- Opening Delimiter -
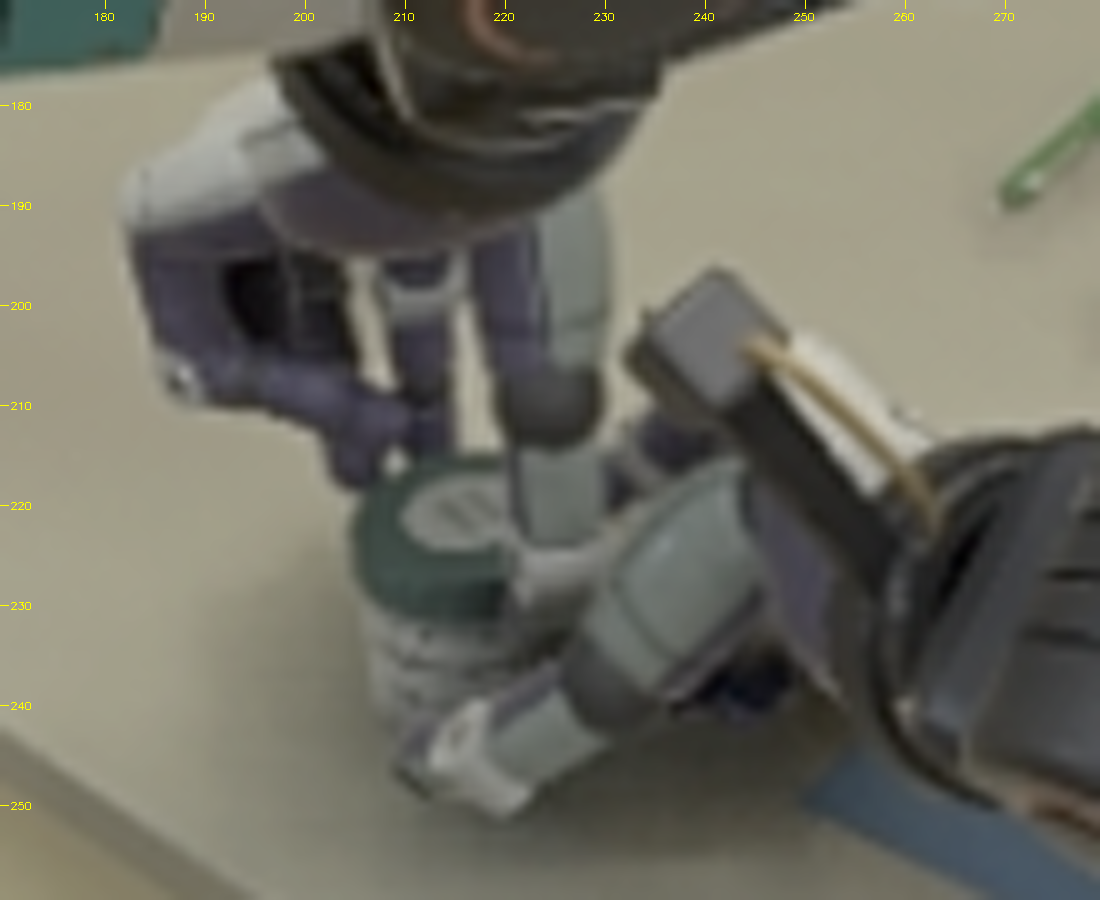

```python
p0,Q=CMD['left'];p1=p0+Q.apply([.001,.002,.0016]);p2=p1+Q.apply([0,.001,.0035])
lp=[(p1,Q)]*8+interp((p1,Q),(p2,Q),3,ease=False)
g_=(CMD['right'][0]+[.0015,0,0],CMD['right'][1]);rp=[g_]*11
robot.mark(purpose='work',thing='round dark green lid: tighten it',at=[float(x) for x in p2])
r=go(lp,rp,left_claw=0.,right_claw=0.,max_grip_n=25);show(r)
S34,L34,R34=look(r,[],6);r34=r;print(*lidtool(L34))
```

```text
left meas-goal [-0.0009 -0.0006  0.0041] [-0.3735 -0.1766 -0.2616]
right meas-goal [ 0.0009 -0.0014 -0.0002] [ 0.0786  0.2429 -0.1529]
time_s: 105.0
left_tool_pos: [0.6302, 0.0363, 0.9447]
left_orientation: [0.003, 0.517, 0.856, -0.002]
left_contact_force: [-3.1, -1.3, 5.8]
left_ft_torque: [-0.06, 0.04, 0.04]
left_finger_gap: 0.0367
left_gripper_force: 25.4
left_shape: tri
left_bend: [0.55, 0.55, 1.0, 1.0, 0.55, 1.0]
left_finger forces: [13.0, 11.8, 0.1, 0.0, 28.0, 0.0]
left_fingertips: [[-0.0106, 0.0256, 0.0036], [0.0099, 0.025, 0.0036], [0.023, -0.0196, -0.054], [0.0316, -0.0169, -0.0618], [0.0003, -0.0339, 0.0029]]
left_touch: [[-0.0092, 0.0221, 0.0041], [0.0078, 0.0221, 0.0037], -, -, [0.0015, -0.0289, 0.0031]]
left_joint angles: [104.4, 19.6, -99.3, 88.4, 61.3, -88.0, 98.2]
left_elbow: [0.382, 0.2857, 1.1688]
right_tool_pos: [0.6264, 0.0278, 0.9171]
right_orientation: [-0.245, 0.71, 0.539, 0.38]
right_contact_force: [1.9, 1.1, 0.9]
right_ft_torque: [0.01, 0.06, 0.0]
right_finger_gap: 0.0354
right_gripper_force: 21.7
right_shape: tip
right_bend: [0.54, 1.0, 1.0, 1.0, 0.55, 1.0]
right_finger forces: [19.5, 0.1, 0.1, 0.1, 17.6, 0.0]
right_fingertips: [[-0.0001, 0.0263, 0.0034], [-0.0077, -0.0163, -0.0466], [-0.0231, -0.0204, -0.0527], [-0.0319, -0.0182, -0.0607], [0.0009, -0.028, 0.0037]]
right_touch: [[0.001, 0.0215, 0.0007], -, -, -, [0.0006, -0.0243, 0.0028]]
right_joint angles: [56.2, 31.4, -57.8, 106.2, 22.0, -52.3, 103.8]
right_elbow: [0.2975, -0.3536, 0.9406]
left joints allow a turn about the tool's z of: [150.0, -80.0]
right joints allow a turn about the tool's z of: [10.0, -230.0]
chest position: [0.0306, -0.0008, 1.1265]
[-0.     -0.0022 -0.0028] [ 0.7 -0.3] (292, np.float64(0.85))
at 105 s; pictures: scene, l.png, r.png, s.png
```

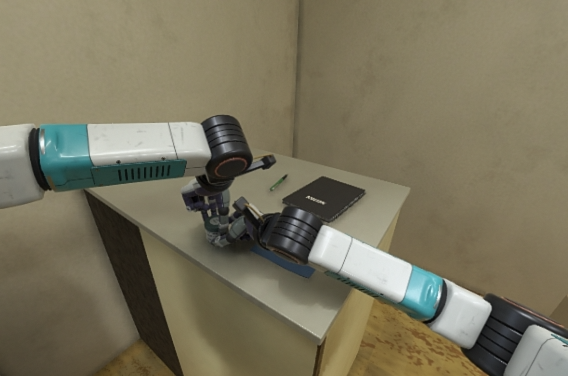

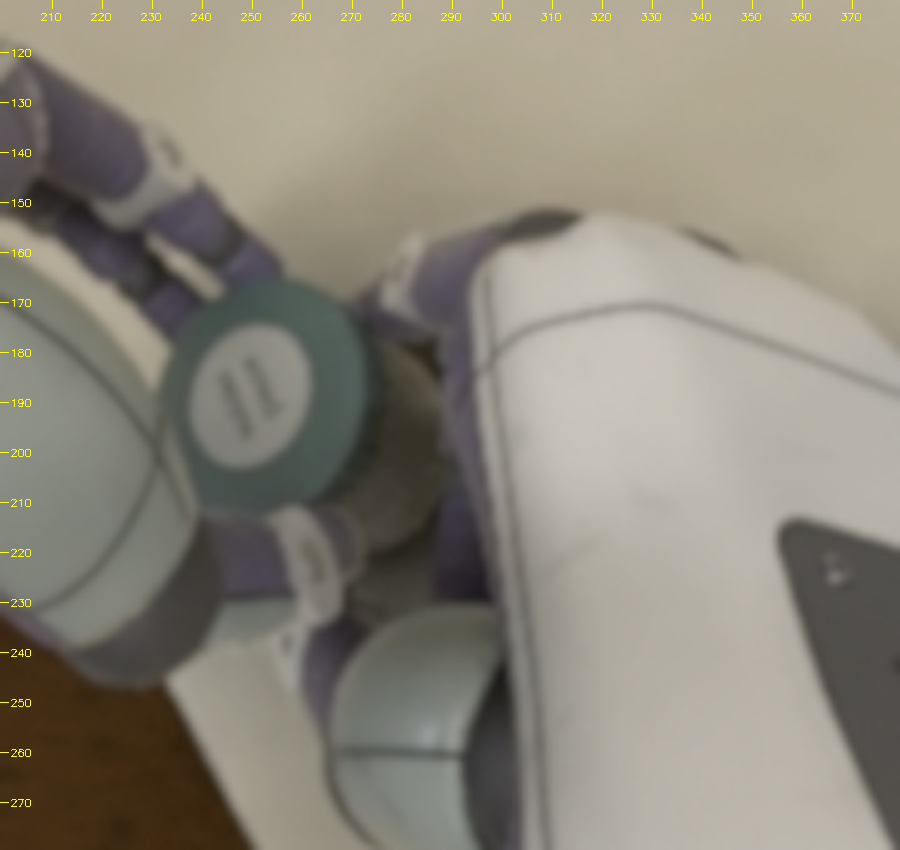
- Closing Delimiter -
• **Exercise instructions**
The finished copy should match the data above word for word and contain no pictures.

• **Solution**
```python
p0,Q=CMD['left'];p1=p0+Q.apply([.001,.002,.0016]);p2=p1+Q.apply([0,.001,.0035])
lp=[(p1,Q)]*8+interp((p1,Q),(p2,Q),3,ease=False)
g_=(CMD['right'][0]+[.0015,0,0],CMD['right'][1]);rp=[g_]*11
robot.mark(purpose='work',thing='round dark green lid: tighten it',at=[float(x) for x in p2])
r=go(lp,rp,left_claw=0.,right_claw=0.,max_grip_n=25);show(r)
S34,L34,R34=look(r,[],6);r34=r;print(*lidtool(L34))
```

```text
left meas-goal [-0.0009 -0.0006  0.0041] [-0.3735 -0.1766 -0.2616]
right meas-goal [ 0.0009 -0.0014 -0.0002] [ 0.0786  0.2429 -0.1529]
time_s: 105.0
left_tool_pos: [0.6302, 0.0363, 0.9447]
left_orientation: [0.003, 0.517, 0.856, -0.002]
left_contact_force: [-3.1, -1.3, 5.8]
left_ft_torque: [-0.06, 0.04, 0.04]
left_finger_gap: 0.0367
left_gripper_force: 25.4
left_shape: tri
left_bend: [0.55, 0.55, 1.0, 1.0, 0.55, 1.0]
left_finger forces: [13.0, 11.8, 0.1, 0.0, 28.0, 0.0]
left_fingertips: [[-0.0106, 0.0256, 0.0036], [0.0099, 0.025, 0.0036], [0.023, -0.0196, -0.054], [0.0316, -0.0169, -0.0618], [0.0003, -0.0339, 0.0029]]
left_touch: [[-0.0092, 0.0221, 0.0041], [0.0078, 0.0221, 0.0037], -, -, [0.0015, -0.0289, 0.0031]]
left_joint angles: [104.4, 19.6, -99.3, 88.4, 61.3, -88.0, 98.2]
left_elbow: [0.382, 0.2857, 1.1688]
right_tool_pos: [0.6264, 0.0278, 0.9171]
right_orientation: [-0.245, 0.71, 0.539, 0.38]
right_contact_force: [1.9, 1.1, 0.9]
right_ft_torque: [0.01, 0.06, 0.0]
right_finger_gap: 0.0354
right_gripper_force: 21.7
right_shape: tip
right_bend: [0.54, 1.0, 1.0, 1.0, 0.55, 1.0]
right_finger forces: [19.5, 0.1, 0.1, 0.1, 17.6, 0.0]
right_fingertips: [[-0.0001, 0.0263, 0.0034], [-0.0077, -0.0163, -0.0466], [-0.0231, -0.0204, -0.0527], [-0.0319, -0.0182, -0.0607], [0.0009, -0.028, 0.0037]]
right_touch: [[0.001, 0.0215, 0.0007], -, -, -, [0.0006, -0.0243, 0.0028]]
right_joint angles: [56.2, 31.4, -57.8, 106.2, 22.0, -52.3, 103.8]
right_elbow: [0.2975, -0.3536, 0.9406]
left joints allow a turn about the tool's z of: [150.0, -80.0]
right joints allow a turn about the tool's z of: [10.0, -230.0]
chest position: [0.0306, -0.0008, 1.1265]
[-0.     -0.0022 -0.0028] [ 0.7 -0.3] (292, np.float64(0.85))
at 105 s; pictures: scene, l.png, r.png, s.png
```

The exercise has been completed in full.